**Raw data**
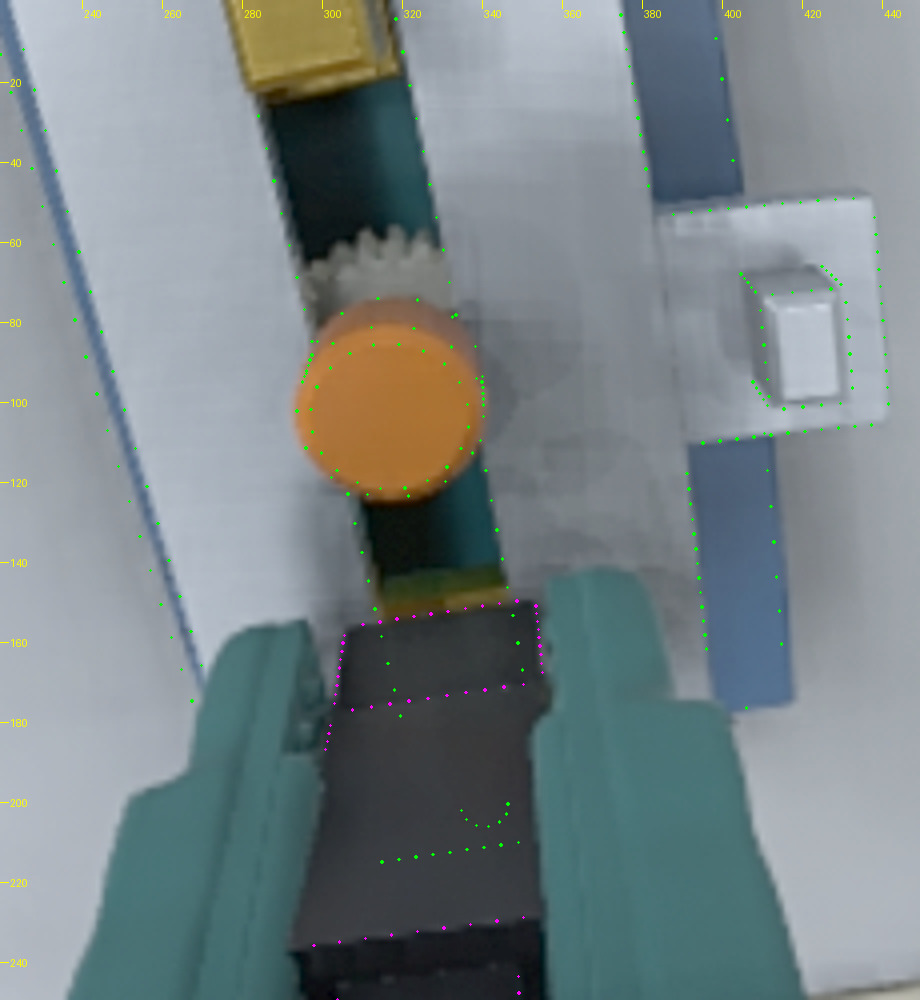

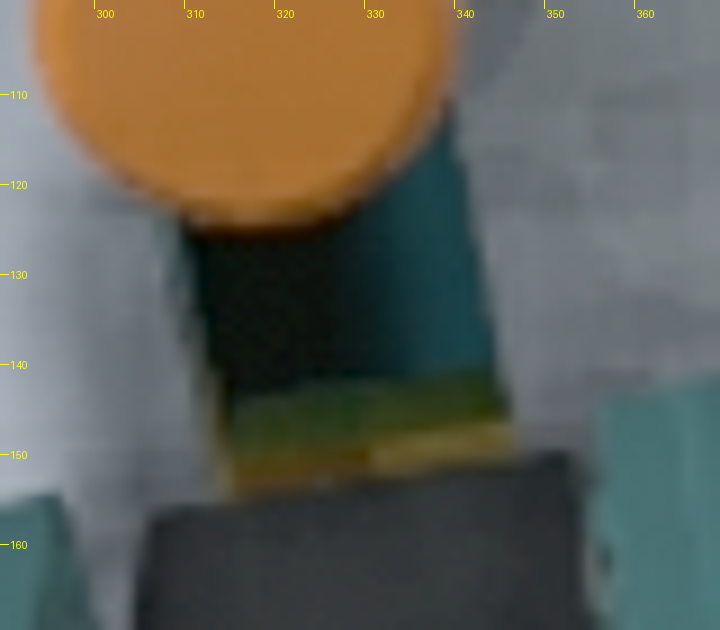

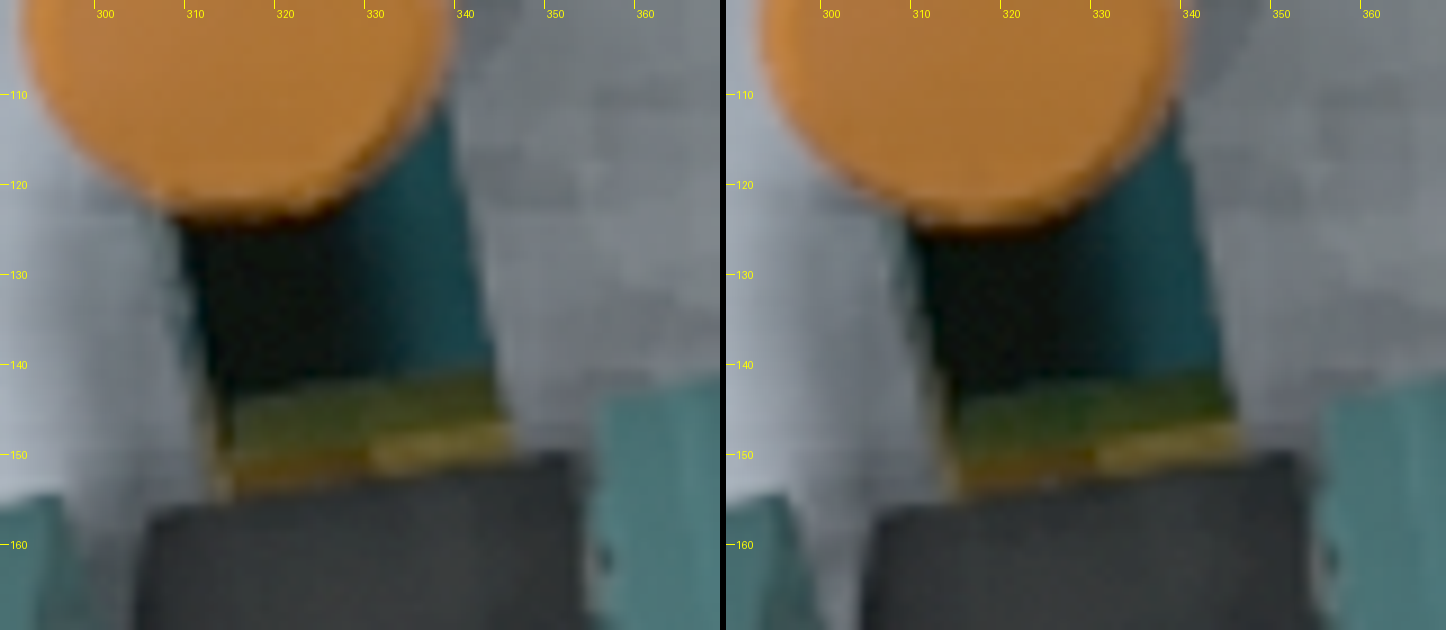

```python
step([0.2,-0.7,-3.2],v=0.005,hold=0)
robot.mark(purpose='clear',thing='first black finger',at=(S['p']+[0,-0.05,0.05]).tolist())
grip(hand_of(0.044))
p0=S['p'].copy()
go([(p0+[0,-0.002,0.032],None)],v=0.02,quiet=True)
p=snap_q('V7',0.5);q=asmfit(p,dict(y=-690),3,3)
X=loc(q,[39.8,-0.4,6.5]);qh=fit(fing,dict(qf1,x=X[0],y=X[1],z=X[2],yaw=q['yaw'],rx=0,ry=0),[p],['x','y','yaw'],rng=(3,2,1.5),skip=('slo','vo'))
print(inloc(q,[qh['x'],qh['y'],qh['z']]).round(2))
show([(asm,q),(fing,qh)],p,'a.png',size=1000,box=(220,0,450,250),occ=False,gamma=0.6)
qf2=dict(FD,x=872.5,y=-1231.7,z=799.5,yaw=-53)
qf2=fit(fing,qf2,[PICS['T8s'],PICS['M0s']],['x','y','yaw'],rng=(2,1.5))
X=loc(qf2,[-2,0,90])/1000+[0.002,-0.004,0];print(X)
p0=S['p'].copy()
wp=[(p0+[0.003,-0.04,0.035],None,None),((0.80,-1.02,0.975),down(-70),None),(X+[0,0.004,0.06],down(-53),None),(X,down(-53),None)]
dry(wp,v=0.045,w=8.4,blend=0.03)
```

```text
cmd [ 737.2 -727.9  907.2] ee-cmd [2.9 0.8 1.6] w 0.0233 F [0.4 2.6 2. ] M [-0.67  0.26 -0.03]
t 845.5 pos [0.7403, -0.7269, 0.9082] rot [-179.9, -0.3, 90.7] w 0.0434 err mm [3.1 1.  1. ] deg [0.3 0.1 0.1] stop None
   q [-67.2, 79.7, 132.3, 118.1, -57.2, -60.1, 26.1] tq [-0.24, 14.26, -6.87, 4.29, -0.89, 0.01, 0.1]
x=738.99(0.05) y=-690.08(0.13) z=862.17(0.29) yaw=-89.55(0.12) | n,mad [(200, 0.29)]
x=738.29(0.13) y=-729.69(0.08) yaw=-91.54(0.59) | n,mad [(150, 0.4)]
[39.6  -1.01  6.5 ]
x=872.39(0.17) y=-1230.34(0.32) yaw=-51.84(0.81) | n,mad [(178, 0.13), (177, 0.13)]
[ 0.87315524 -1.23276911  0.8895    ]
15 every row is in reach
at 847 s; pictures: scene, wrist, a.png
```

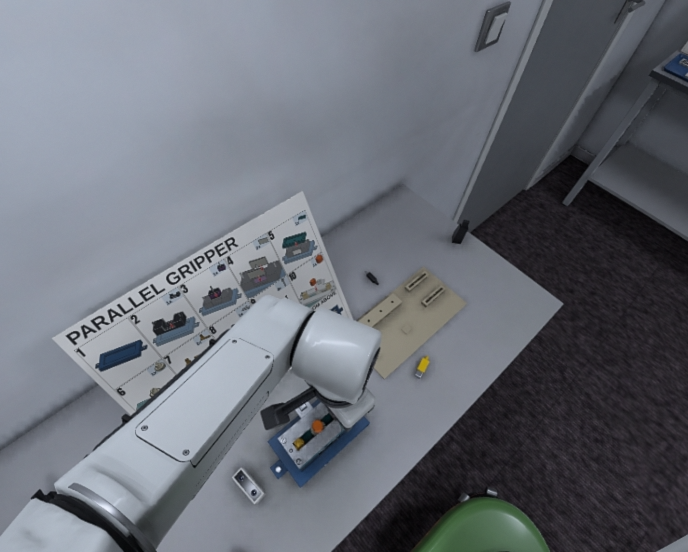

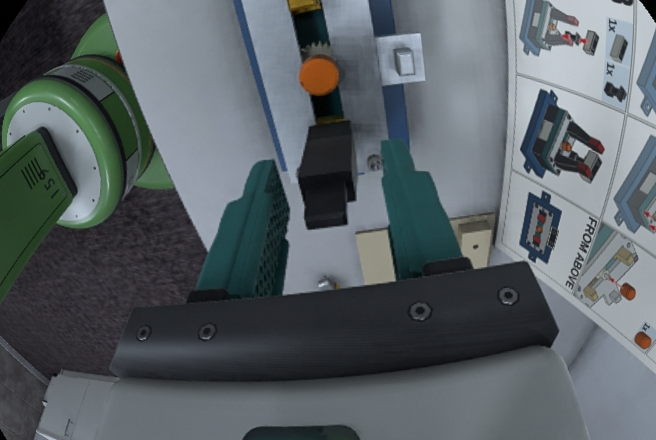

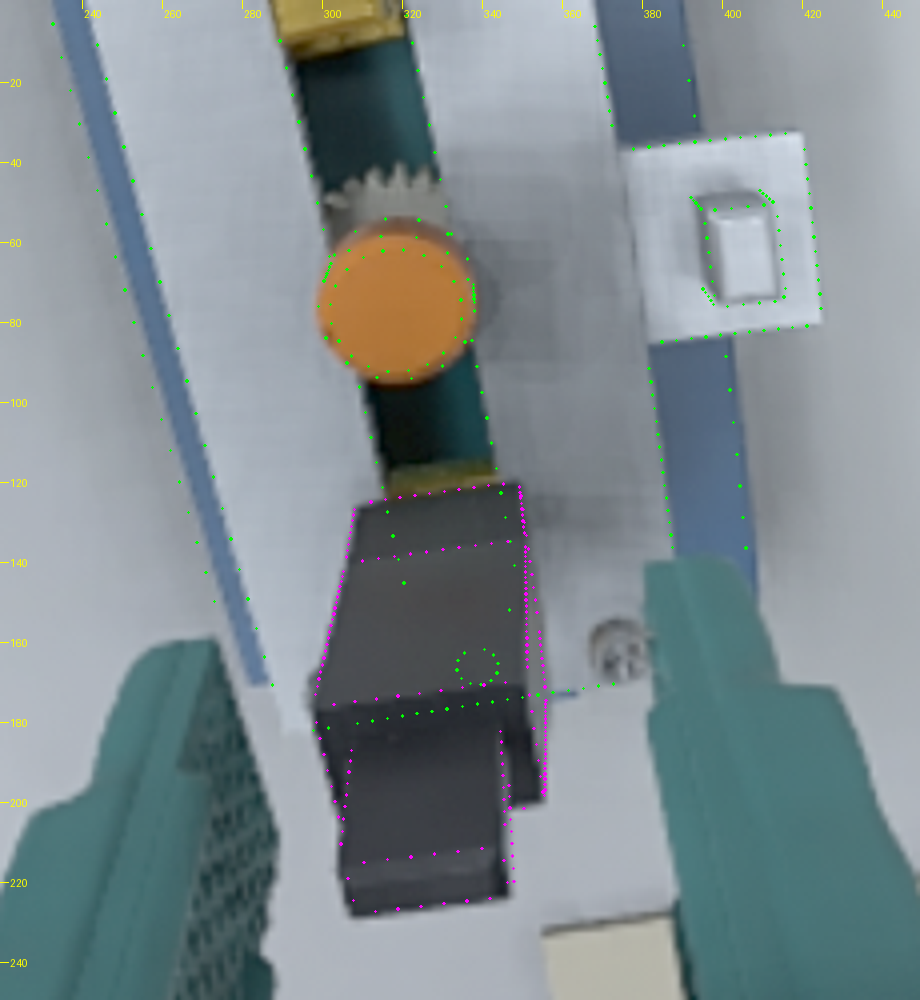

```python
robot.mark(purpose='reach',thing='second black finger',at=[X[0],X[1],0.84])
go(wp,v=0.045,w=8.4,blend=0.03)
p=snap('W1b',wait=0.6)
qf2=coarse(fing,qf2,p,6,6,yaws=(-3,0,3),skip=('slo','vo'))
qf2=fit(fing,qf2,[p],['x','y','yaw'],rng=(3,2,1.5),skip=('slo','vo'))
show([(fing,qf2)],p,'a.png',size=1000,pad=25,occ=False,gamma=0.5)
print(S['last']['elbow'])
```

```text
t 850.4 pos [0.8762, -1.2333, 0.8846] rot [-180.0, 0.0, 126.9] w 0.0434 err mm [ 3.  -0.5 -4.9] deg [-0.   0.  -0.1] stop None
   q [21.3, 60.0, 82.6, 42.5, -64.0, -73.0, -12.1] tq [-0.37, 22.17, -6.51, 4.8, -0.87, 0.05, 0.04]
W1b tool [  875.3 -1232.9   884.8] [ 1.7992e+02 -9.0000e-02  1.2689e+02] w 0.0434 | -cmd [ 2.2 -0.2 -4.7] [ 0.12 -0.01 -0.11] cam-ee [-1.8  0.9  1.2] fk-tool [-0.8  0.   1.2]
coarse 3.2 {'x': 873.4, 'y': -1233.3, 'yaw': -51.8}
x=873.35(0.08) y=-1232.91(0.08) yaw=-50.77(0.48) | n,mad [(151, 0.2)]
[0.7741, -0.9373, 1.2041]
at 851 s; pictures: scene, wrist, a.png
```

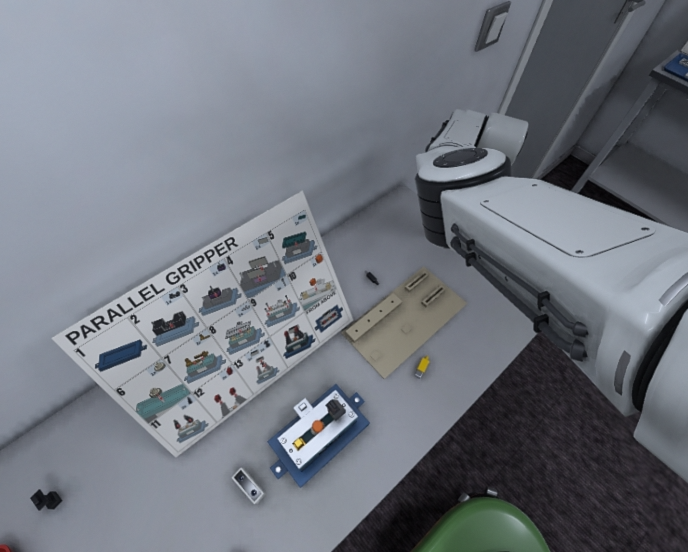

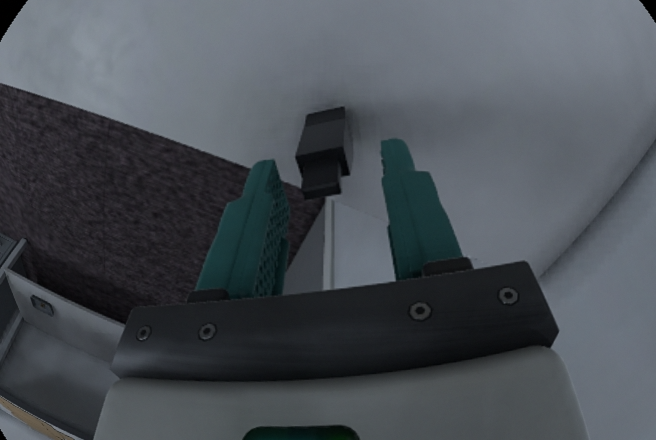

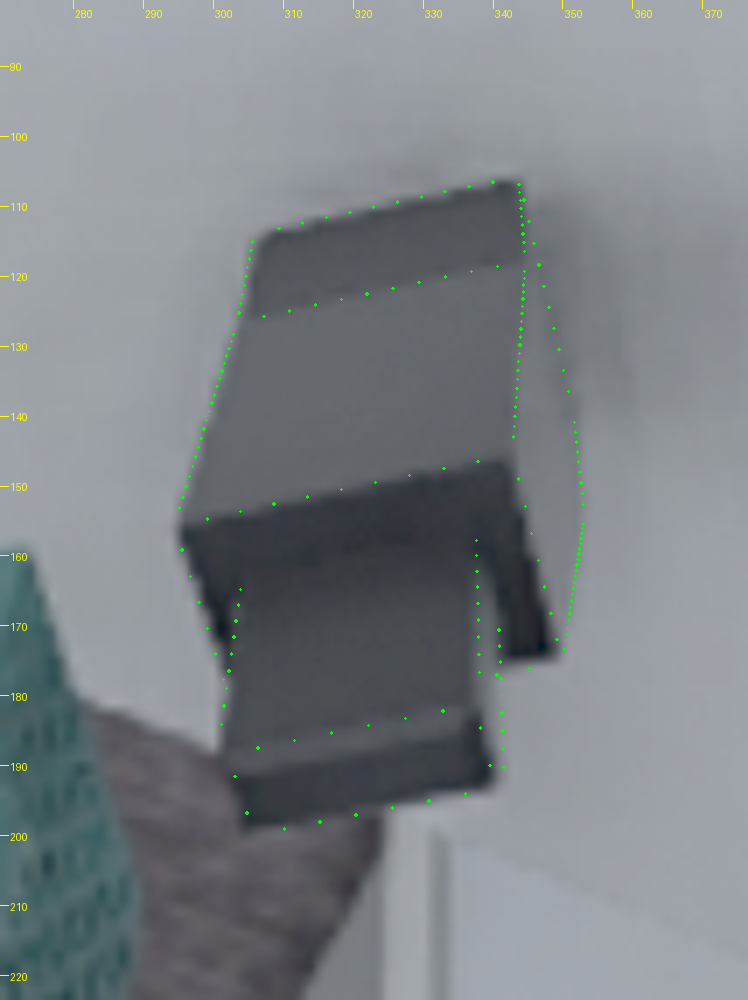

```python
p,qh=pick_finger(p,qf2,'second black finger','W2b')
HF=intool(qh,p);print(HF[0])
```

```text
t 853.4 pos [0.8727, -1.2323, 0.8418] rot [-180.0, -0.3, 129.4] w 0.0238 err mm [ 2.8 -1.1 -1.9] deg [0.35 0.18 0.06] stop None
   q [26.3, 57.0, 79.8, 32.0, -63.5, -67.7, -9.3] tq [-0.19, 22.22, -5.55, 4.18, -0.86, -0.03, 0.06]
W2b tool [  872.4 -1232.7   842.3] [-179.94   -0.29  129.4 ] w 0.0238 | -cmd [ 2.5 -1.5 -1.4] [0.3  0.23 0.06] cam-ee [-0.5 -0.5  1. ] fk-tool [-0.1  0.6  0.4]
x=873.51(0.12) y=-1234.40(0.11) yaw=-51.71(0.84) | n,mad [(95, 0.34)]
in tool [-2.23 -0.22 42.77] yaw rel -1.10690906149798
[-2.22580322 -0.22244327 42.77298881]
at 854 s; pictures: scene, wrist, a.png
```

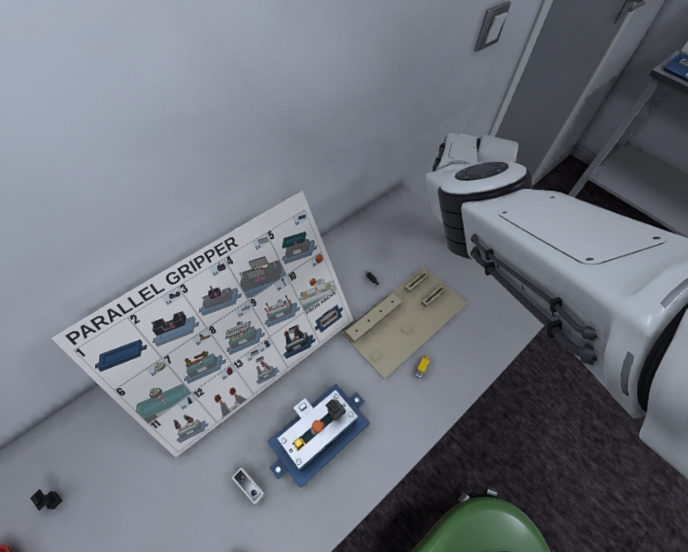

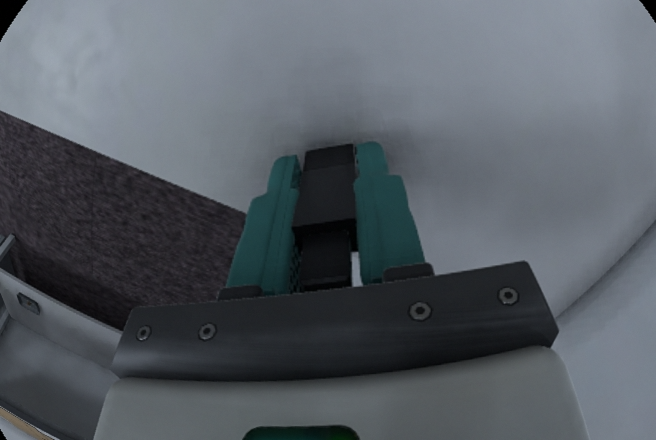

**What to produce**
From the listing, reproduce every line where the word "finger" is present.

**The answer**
robot.mark(purpose='clear',thing='first black finger',at=(S['p']+[0,-0.05,0.05]).tolist())
robot.mark(purpose='reach',thing='second black finger',at=[X[0],X[1],0.84])
p,qh=pick_finger(p,qf2,'second black finger','W2b')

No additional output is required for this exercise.